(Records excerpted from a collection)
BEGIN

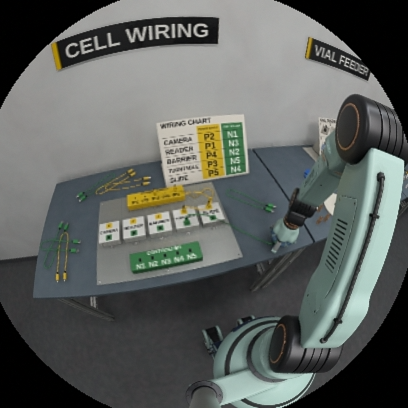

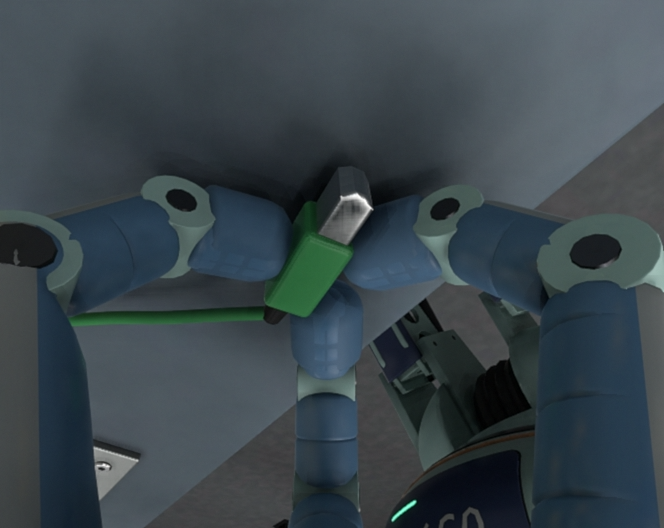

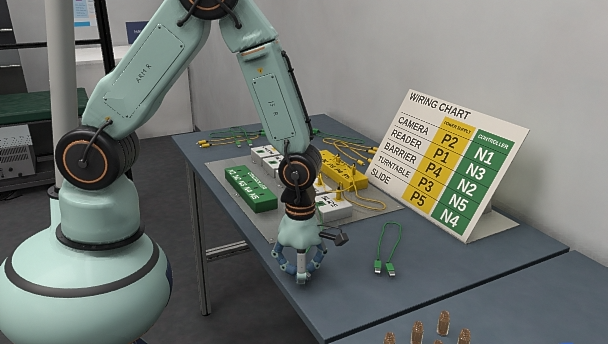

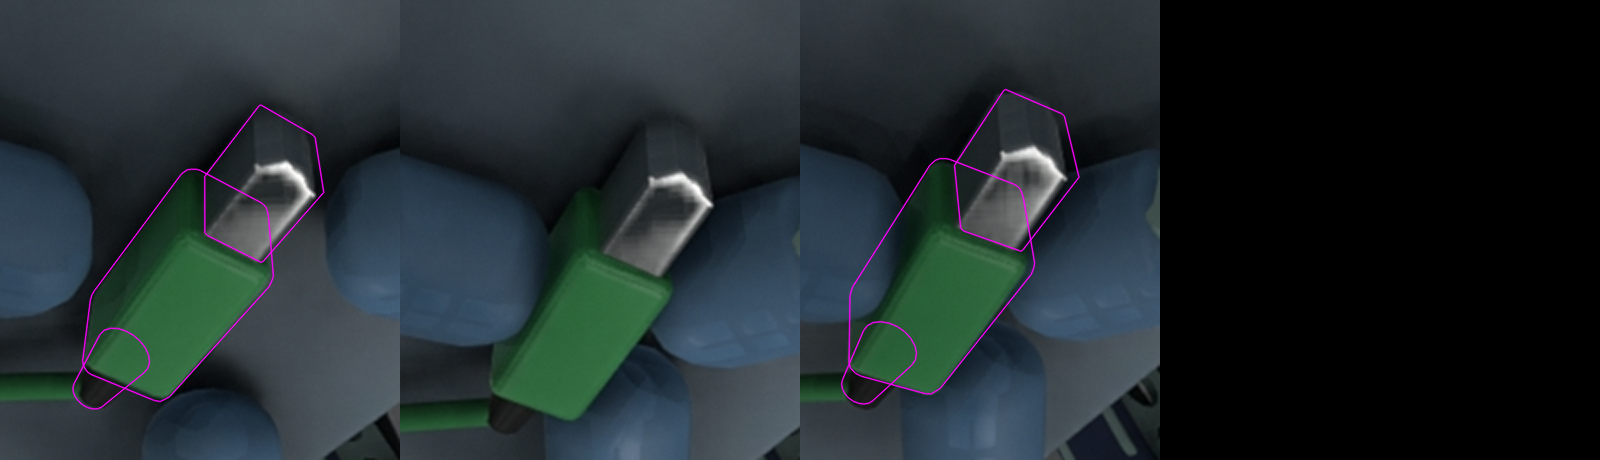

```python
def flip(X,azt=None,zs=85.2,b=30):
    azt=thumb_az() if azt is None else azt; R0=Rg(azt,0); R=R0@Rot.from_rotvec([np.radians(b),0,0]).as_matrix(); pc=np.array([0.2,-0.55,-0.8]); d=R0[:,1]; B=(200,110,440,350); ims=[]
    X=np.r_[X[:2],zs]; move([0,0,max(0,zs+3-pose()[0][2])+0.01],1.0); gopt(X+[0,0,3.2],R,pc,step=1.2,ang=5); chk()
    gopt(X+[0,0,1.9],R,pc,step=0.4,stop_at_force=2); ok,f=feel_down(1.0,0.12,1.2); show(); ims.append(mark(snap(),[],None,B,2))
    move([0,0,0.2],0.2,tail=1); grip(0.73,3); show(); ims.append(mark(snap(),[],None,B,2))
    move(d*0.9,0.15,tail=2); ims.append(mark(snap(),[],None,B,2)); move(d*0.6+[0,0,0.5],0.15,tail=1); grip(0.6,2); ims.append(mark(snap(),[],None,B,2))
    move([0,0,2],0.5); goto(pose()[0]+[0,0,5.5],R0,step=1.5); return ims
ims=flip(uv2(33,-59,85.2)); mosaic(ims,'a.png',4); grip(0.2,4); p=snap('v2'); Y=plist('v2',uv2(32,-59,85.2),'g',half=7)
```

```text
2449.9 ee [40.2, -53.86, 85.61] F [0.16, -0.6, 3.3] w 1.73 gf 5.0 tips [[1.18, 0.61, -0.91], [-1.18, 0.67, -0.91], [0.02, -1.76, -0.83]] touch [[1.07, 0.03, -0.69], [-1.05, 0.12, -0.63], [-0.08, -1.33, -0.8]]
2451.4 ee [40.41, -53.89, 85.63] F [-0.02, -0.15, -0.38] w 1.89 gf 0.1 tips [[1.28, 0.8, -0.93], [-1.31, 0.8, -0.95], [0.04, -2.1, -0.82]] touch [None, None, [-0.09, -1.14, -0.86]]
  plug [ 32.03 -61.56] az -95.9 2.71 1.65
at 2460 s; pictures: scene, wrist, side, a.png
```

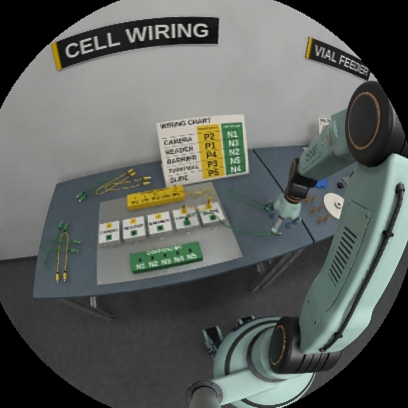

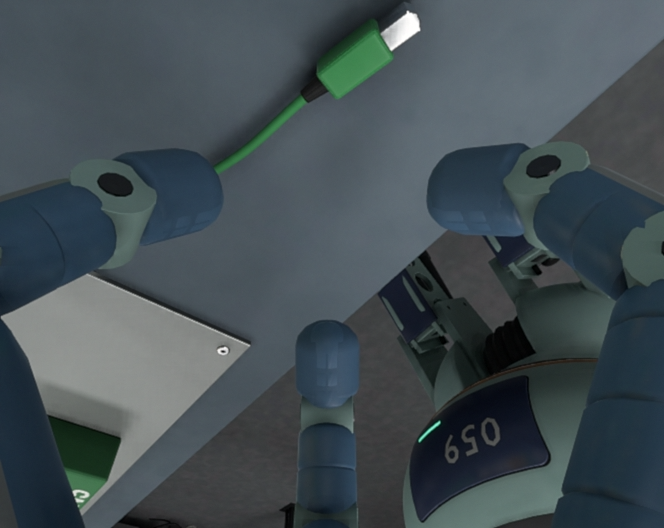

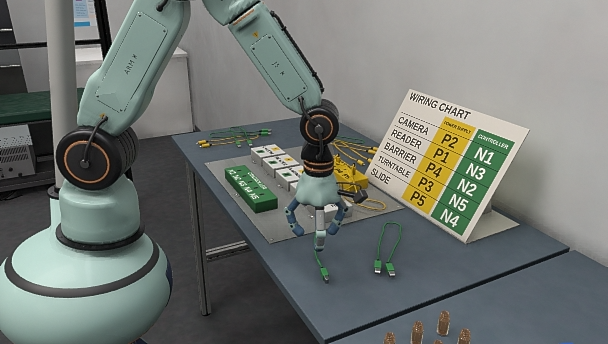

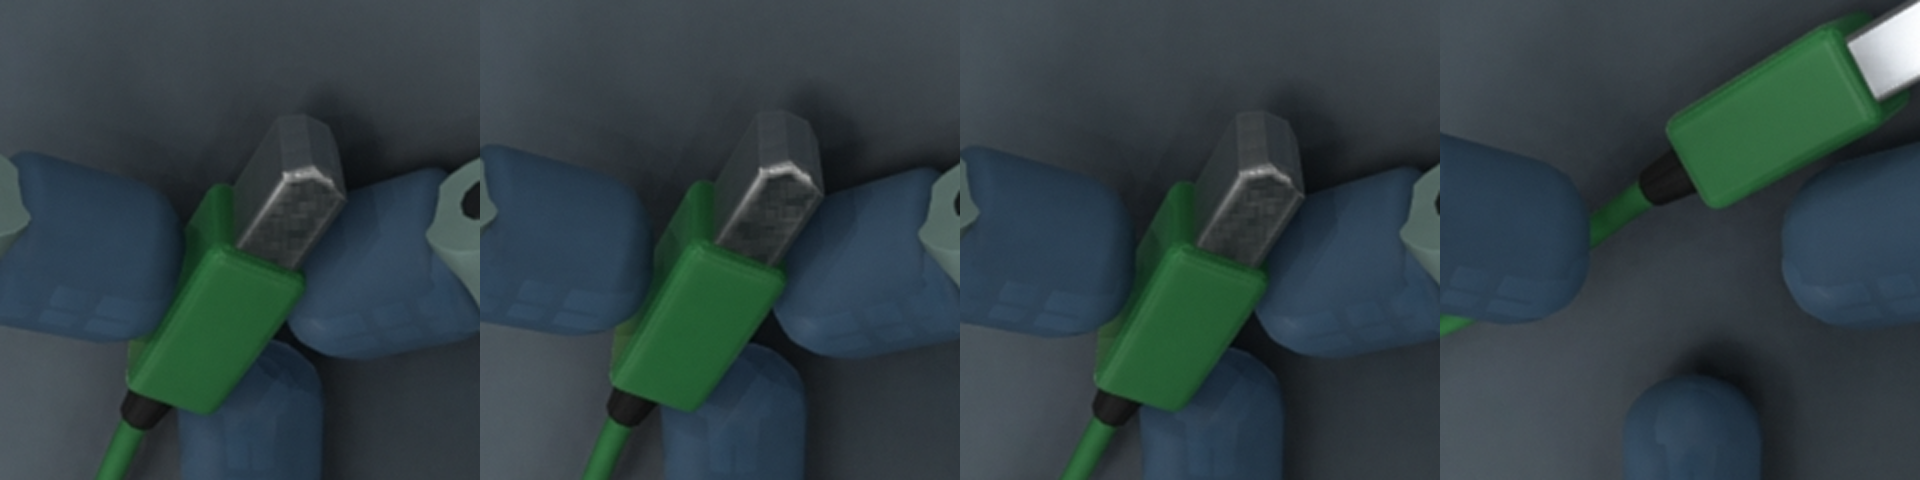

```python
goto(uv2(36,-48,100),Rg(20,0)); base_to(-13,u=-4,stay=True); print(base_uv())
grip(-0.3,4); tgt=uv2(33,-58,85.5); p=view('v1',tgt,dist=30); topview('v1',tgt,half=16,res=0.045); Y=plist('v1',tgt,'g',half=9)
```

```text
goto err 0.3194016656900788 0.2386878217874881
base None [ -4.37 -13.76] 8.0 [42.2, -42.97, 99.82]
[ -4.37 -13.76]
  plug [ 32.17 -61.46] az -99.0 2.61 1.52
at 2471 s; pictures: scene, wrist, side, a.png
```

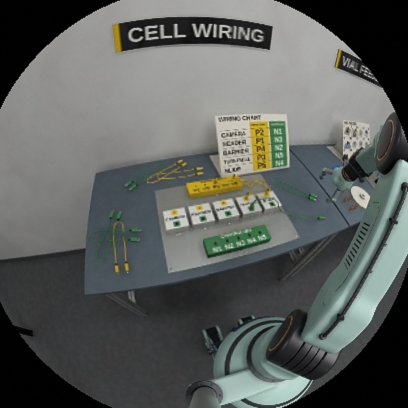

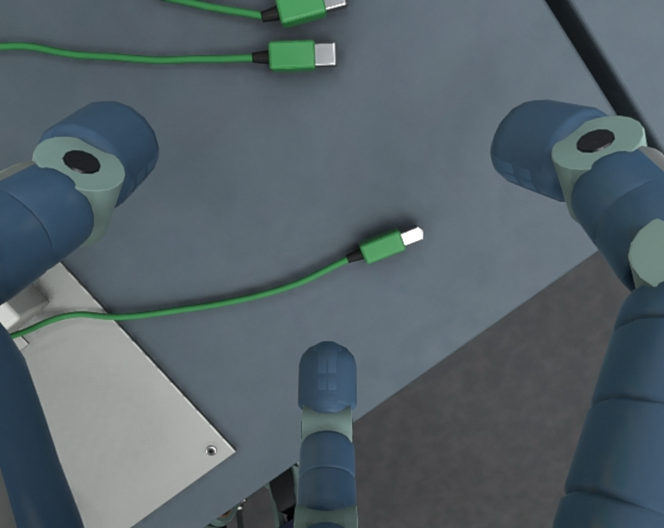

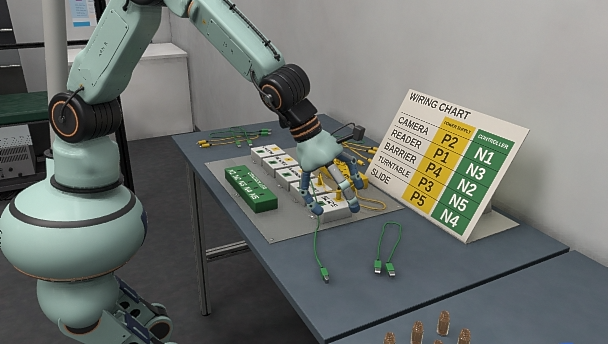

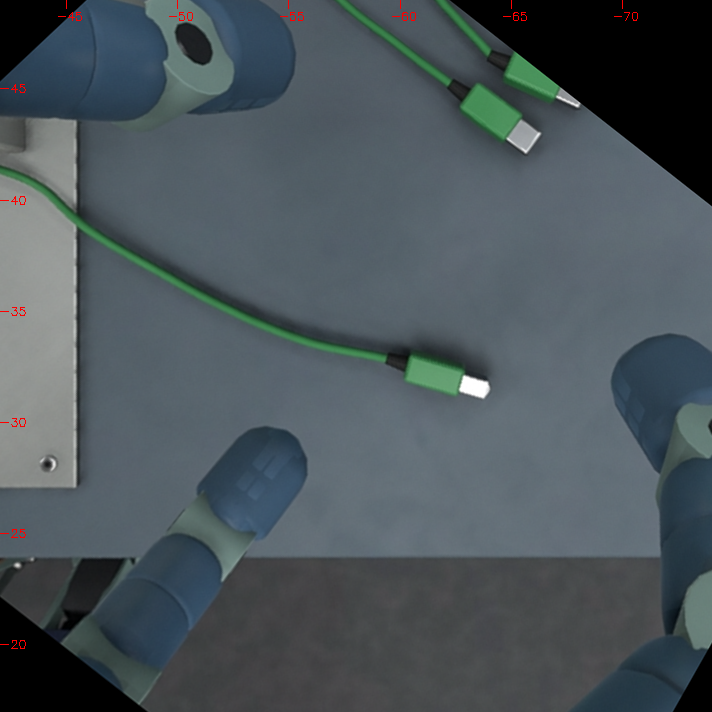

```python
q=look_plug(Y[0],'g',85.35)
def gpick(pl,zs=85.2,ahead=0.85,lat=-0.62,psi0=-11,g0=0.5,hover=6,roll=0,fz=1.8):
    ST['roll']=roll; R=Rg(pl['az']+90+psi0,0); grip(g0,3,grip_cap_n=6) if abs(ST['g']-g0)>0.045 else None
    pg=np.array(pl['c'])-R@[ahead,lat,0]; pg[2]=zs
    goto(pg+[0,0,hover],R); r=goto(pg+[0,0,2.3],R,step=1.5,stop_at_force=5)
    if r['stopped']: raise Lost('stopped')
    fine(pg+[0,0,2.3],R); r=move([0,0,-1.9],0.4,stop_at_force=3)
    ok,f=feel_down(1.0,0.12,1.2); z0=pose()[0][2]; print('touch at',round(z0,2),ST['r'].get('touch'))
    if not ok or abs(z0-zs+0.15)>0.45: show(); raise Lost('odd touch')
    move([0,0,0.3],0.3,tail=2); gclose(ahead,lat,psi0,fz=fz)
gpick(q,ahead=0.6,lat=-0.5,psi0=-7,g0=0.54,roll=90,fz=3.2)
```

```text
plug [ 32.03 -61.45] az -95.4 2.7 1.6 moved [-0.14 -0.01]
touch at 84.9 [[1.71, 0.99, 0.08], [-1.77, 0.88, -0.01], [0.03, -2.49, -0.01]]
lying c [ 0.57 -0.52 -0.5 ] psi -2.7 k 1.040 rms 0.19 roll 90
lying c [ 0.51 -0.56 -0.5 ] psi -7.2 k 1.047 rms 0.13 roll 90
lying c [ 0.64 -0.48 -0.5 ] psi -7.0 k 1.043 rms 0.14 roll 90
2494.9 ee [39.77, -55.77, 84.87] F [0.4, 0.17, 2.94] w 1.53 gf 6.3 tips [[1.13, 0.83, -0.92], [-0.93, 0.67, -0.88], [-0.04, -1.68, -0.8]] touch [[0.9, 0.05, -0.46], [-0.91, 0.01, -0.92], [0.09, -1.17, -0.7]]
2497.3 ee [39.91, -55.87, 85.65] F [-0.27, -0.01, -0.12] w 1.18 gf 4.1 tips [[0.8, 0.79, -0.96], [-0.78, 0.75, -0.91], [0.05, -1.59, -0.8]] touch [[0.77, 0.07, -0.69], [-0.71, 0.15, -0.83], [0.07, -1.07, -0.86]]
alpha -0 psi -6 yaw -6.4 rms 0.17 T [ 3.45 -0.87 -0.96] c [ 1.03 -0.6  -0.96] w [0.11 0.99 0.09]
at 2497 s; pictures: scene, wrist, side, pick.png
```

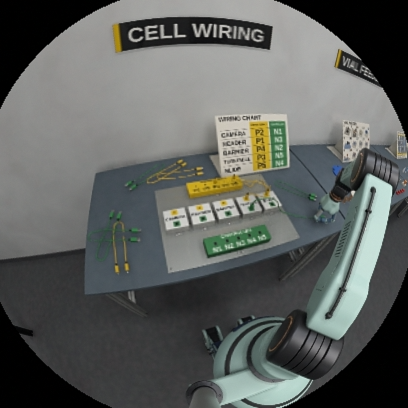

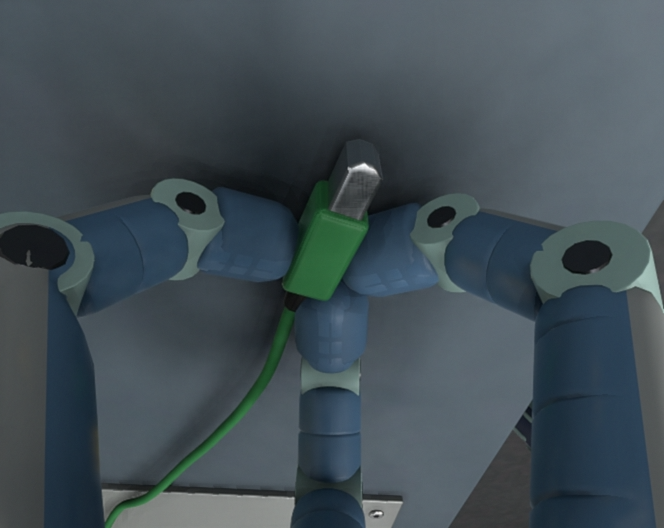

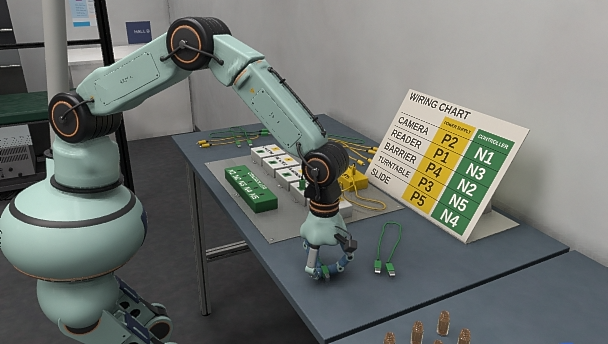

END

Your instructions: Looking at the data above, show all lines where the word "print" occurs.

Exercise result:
goto(uv2(36,-48,100),Rg(20,0)); base_to(-13,u=-4,stay=True); print(base_uv())
    ok,f=feel_down(1.0,0.12,1.2); z0=pose()[0][2]; print('touch at',round(z0,2),ST['r'].get('touch'))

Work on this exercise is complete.